Perbuatan terdakwa di anggap telah melanggar Pasal 2 ayat 1 juncto Pasal 18 UU 31
1999 tentang pemberantasan Tipikor sebagaimana telah diubah dengan UU nomor 20 Tahun
2001 sebagaimana telah di ubah atas UU No 30 tentang Pemberantasan Tipikor juncto Pasal
55 ayat 1 ke 1 KUHP dan pasal 12B UU 31 Tahun 1999.
Tuntutan terhadap Nur Alam merupakan pertama kalinya KPK menggunakan
kerusakan lingkungan untuk menilai kerugian keuangan negara.

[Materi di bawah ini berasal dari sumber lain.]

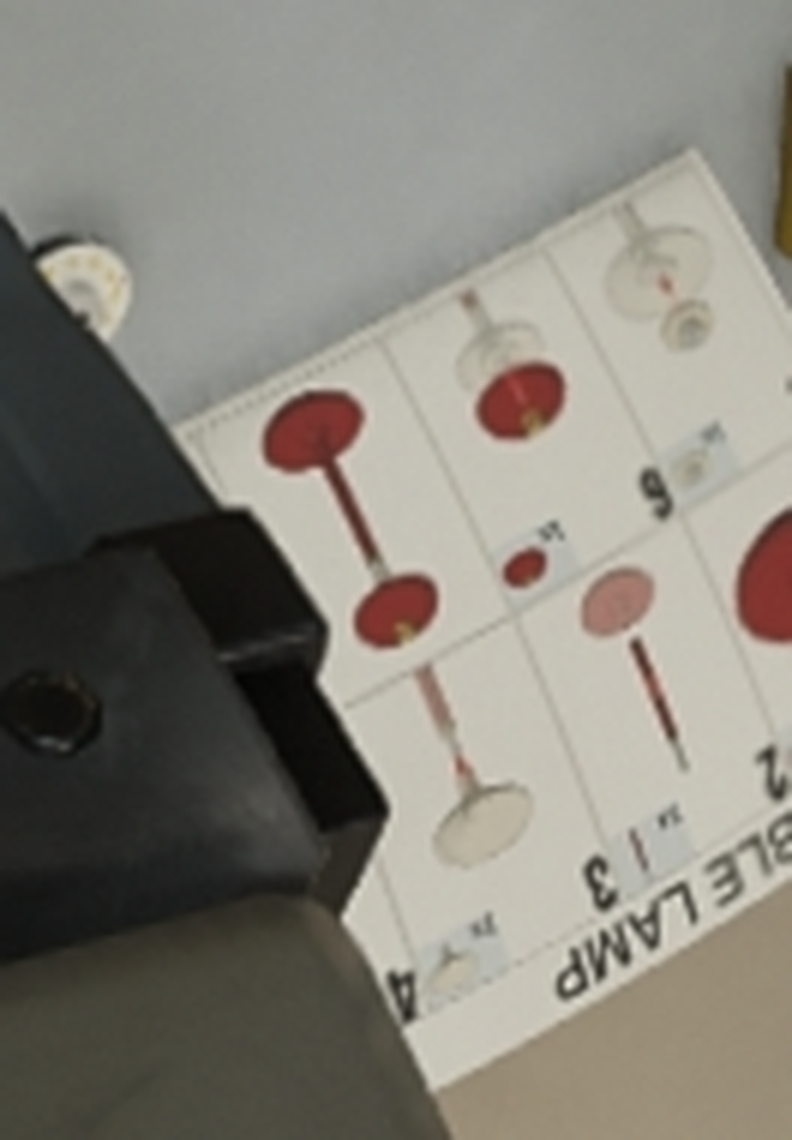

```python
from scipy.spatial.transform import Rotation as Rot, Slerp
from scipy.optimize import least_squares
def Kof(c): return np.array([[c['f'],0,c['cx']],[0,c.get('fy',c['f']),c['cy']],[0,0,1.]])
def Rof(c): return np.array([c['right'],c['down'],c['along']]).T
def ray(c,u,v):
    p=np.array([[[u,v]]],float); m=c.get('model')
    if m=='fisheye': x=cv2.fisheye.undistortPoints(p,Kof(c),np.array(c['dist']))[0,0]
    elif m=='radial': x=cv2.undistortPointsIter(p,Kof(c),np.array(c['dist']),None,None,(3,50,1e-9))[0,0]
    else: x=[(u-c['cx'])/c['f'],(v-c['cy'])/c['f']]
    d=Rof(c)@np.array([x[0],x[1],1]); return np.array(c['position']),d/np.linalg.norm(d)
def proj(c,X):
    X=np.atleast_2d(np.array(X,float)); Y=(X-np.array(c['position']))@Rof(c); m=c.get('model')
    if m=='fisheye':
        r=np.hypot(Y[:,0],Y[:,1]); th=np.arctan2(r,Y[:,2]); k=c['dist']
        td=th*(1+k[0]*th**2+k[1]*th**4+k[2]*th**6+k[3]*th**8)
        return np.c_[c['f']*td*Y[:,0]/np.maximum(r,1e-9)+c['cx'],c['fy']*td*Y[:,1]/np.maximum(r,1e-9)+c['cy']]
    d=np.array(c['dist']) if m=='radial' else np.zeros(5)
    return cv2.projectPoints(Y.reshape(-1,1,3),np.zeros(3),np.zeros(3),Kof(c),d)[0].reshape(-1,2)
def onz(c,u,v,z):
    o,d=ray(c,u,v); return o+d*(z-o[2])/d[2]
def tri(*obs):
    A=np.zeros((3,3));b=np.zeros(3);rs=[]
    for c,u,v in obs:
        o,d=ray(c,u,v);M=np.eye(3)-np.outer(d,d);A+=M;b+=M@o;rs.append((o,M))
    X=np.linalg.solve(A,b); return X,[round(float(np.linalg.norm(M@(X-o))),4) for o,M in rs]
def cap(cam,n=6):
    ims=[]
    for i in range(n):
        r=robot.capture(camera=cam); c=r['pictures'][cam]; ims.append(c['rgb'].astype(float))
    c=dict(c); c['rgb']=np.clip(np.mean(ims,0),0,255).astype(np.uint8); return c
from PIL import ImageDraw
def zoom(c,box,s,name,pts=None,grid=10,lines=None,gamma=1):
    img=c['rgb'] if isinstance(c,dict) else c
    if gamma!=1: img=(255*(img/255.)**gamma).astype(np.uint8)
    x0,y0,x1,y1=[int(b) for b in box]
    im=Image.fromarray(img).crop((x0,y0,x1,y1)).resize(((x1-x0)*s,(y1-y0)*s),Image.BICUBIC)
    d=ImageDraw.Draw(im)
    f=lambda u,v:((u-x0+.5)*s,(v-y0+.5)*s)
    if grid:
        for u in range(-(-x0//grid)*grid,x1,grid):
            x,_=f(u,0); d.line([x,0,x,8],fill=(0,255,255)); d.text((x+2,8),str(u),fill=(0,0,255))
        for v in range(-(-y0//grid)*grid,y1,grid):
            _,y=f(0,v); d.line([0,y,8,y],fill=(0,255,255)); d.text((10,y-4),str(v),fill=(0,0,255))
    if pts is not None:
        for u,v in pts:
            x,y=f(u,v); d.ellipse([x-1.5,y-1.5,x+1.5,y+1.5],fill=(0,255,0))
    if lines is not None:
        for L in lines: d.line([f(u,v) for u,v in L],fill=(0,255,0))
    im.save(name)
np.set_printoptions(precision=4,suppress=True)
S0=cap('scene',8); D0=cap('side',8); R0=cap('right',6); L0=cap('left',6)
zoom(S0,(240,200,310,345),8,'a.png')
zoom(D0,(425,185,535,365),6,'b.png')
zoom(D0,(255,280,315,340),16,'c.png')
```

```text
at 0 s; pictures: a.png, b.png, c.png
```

Hal yang meringankan Dan Memberatkan Tuntutan Pengadilan


 Memberatkan
Tidak mendukung upaya pemerintah yang sedang melakukan upaya pemberantasan korupsi.
Perbuatan terdakwa mengakibatkan kerusakan lingkungan dan Terdakwa sebagai gubernur
seharusnya memberikan contoh kepada masyarakatnya dengan tidak bersikap koruptif
 Meringankan
Terdakwa sopan saat menjalani persidangan

Vonis
Pada 28 Maret 2018, Gubernur nonaktif Sulawesi Tenggara, Nur Alam divonis 12 tahun
penjara untuk kasus korupsi terkait pemberian Izin Usaha Pertambangan (IUP) dalam
persidangan di Pengadilan Tindak Pidana Korupsi, Selain itu, majelis hakim juga
menjatuhkan pidana tambahan kepada terdakwa Nur Alam untuk membayar uang pengganti
sebesar Rp2,7 miliar dan mencabut hak politiknya selama lima tahun.
Pihak Nur Alam mengajukan Banding terhadap putusan pengadilan di tingkat pertama.
Pada 20 Juli 2018 putusan sidang banding Pengadilan Tinggi DKI Jakarta memperberat
hukumannya menjadi 15 tahun penjara dan pidana denda sebesar Rp 1 miliar subsidier 6
bulan penjara, Putusan ini juga menjatuhkan pidana tambahan terhadap Nur Alam berupa
membayar uang pengganti sebesar Rp 2.781.000.000 yang harus dibayarnya satu bulan
setelah putusan Pengadilan berkekuatan hukum tetap. Selain itu, Pengadilan Tinggi DKI
Jakarta juga menjatuhkan pidana tambahan berupa pencabutan hak politik Nur Alam selama
lima tahun setelah menjalani pidana pokok. Nur Alam menyatakan akan mengajukan kasasi
atas vonis majelis Pengadilan Tinggi DKI Jakarta

Kesimpulan
Gubernur Sulawesi Tenggara non aktif, Nur Alam terbukti bersalah merugikan negara
dengan menyalah gunakan wewenangnya untuk memperkaya dirinya sendiri, orang lain dan
korporasi. Hingga saat ini, kasus ini terus berlanjut mengingat pihak Nur Alam kembali
mengajukan kasasi atas putusan majelis pengadilan Tinggi DKI Jakarta.